Learning Product Characteristics and Consumer Preferences from Search Data
47 Pages Posted: 3 Jun 2021 Last revised: 8 Oct 2021
Date Written: June 1, 2021
Abstract
A building block of many models in empirical industrial organization is a characteristic space, where products are modeled as a bundle of characteristics over which consumers have preferences. The ability of such models to predict counterfactual outcomes depends on how well this characteristic space representation can capture substitution patterns. A limitation of existing methods is that product characteristics must be observable. In this paper, we extend a machine learning approach (Bayesian Personalized Ranking) that allows us to jointly learn latent product characteristics and consumer preferences from search data. We then show how this can be combined with existing demand estimation approaches to predict demand. Our application is to the hotel market, where we combine two datasets: consumers' web browsing histories, and hotel prices and occupancy rates.
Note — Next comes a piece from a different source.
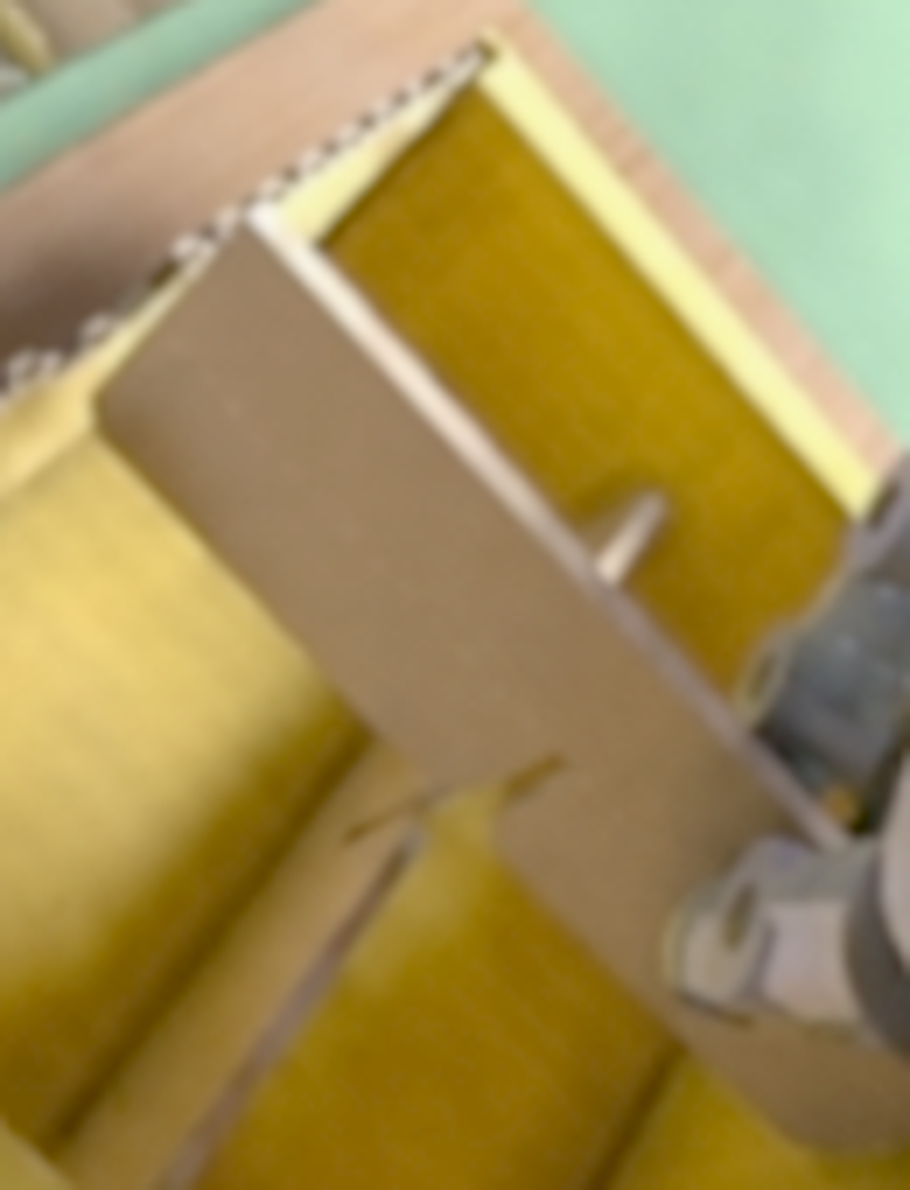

Using an event study design, we show that closeness in latent characteristic space predicts competition: hotels that are close to new entrants lose the most market share post-entry. We take a more structural approach to the 2016 merger of Marriott and Starwood, demonstrating that by using latent characteristics and consumer preferences learned from search data, we can substantially improve post-merger predictions of demand relative to standard baselines.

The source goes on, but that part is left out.